RIO DE JANEIRO - Meu gato Fu
Manchu, 6 anos, baixou hospital na
semana passada. O que parecia uma
infecção urinária revelou-se uma
obstrução na uretra, provocada por
cálculos na bexiga -cinco cristais
intrometidos, que se alojaram ali
para provocar agonia e dor. De repente, foi preciso operar. Durante
alguns dias, fiquei privado de uma
companhia que sempre me confortou, por amorosa e alerta.
Tanto em casa como na clínica felina onde o internamos, em Botafogo, pude sentir a entrega dos profissionais que o cuidaram. Já passei
por muitos gatos e veterinários, e
sempre achei que a relação entre
eles era especial. Como, por deficiência humana, não somos capazes
de dialogar com os gatos e perguntar sobre seus sintomas, o veterinário precisa de mais que ciência
e sensibilidade para chegar ao problema e à solução.
Precisa, por exemplo, de humildade, para estar ali a tratar de um
ser que, pelos padrões estabelecidos pelo homem, não pertence à escala superior deste mesmo homem.

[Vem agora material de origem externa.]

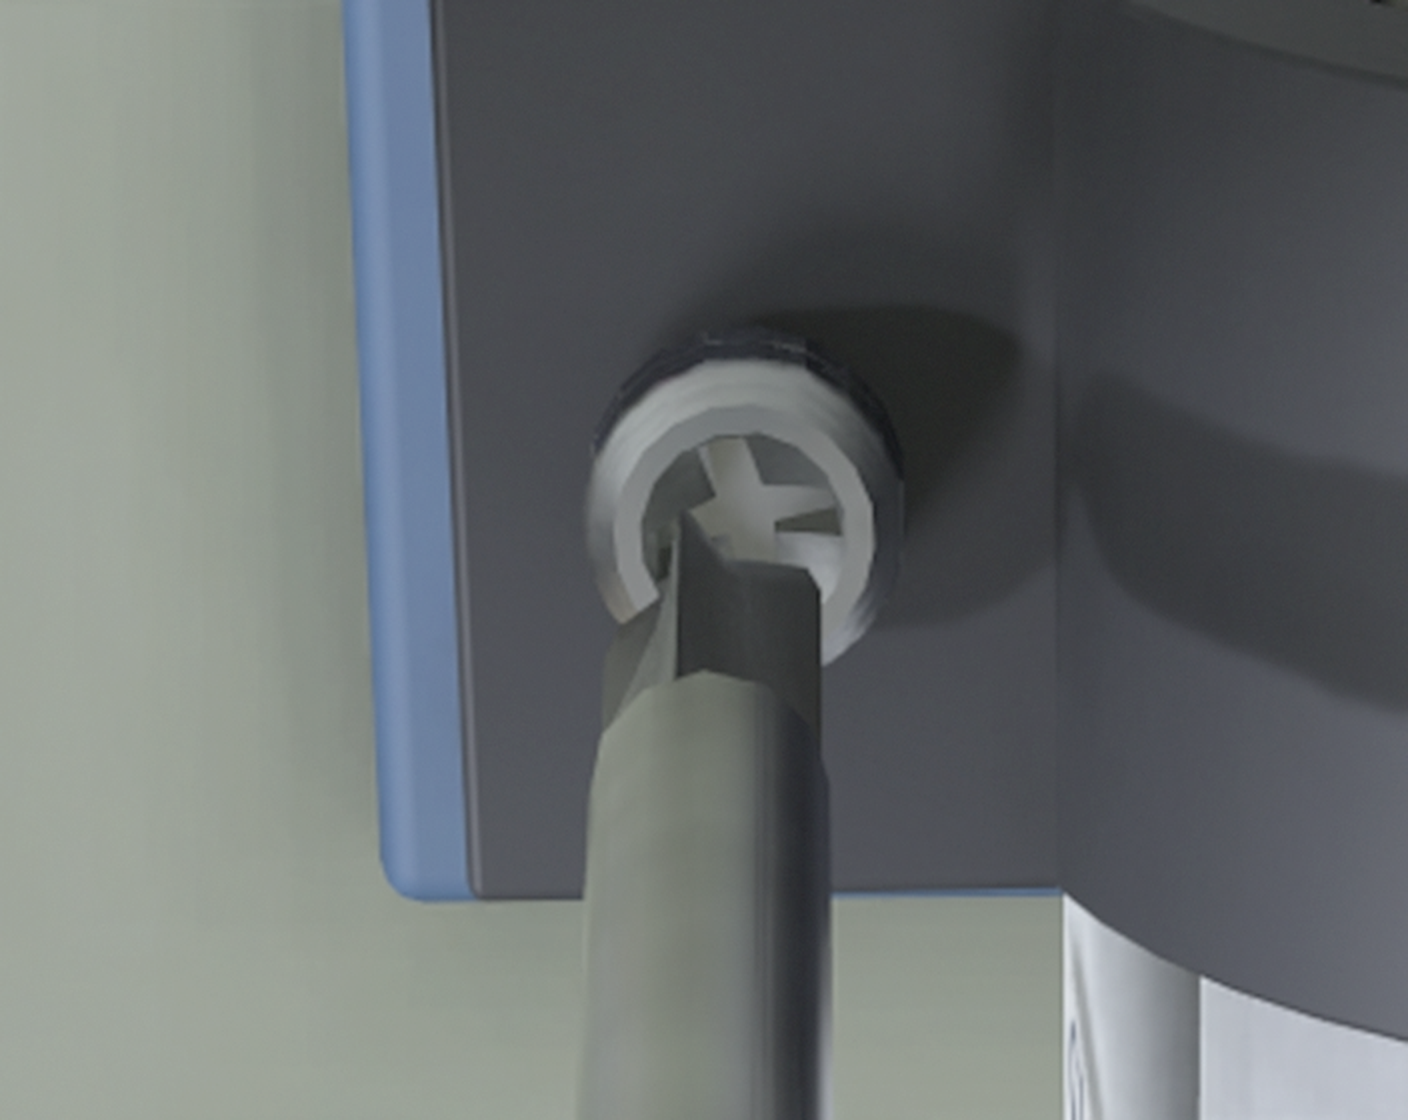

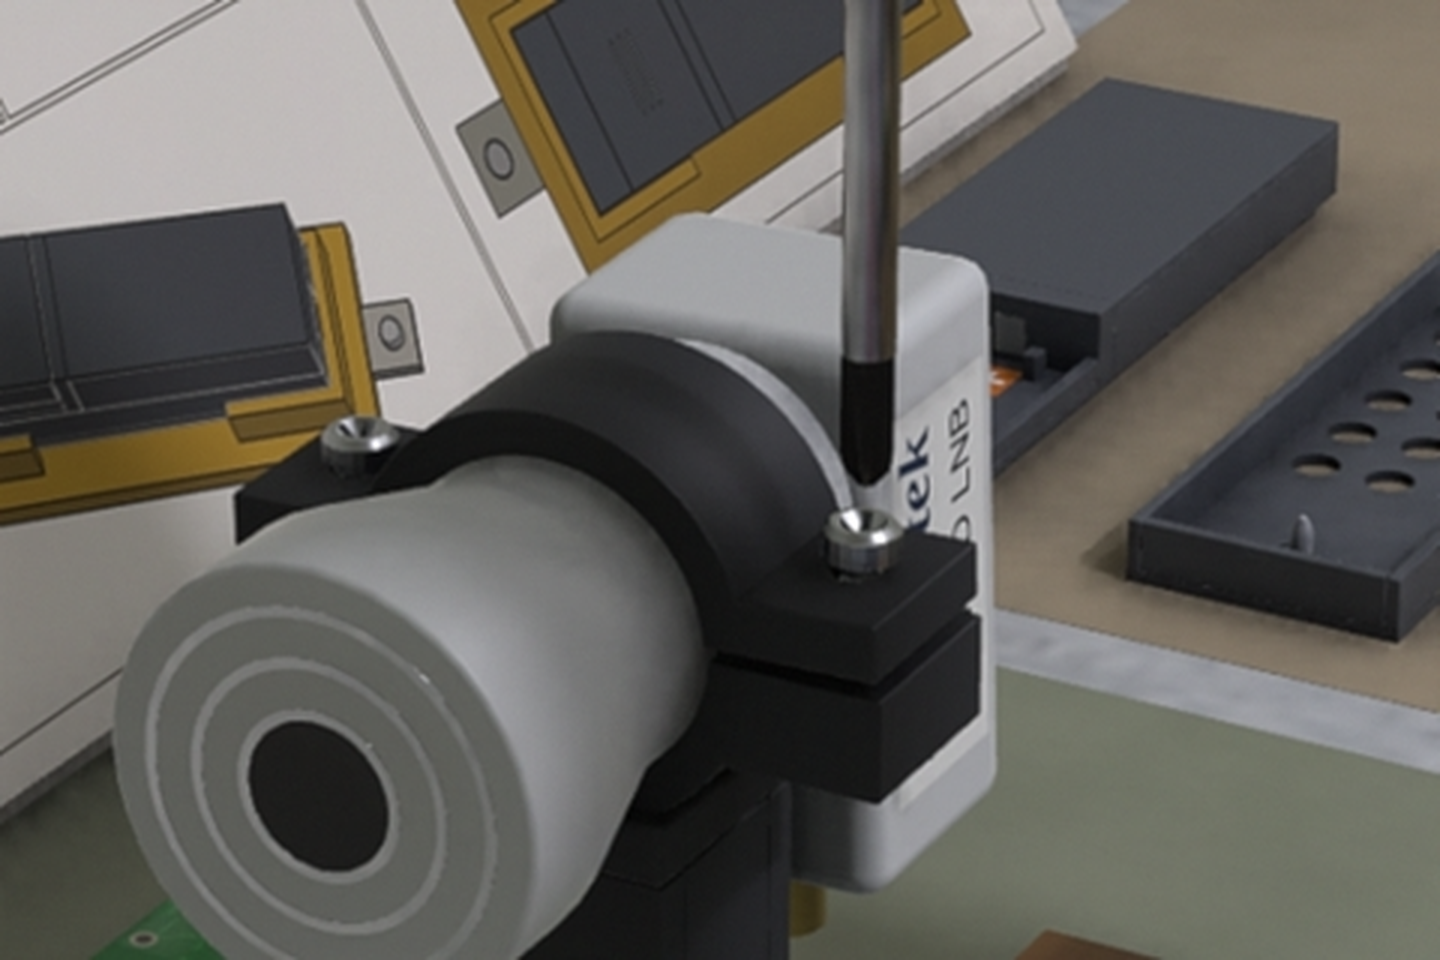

No entanto, o que se coloca em suas
mãos, na mesa de cirurgia, é uma vida tão preciosa como qualquer outra -e que é cara aos que cuidam ou
se deixam cuidar por ela. Sempre
que entreguei um gato a um veterinário, torci para que este fosse o
melhor ser humano que eu poderia
ter escolhido naquele momento.
Daí que o trote selvagem aplicado
há uma semana pelos veteranos de
uma escola de veterinária em Leme, SP, num calouro -chutes, chicotadas, intoxicação alcoólica e ser
lambuzado com fezes e com animais em decomposição- levou-me
a pensar melhor nas relações entre
humanos e animais. Fez-me perguntar: "Quem são os animais?".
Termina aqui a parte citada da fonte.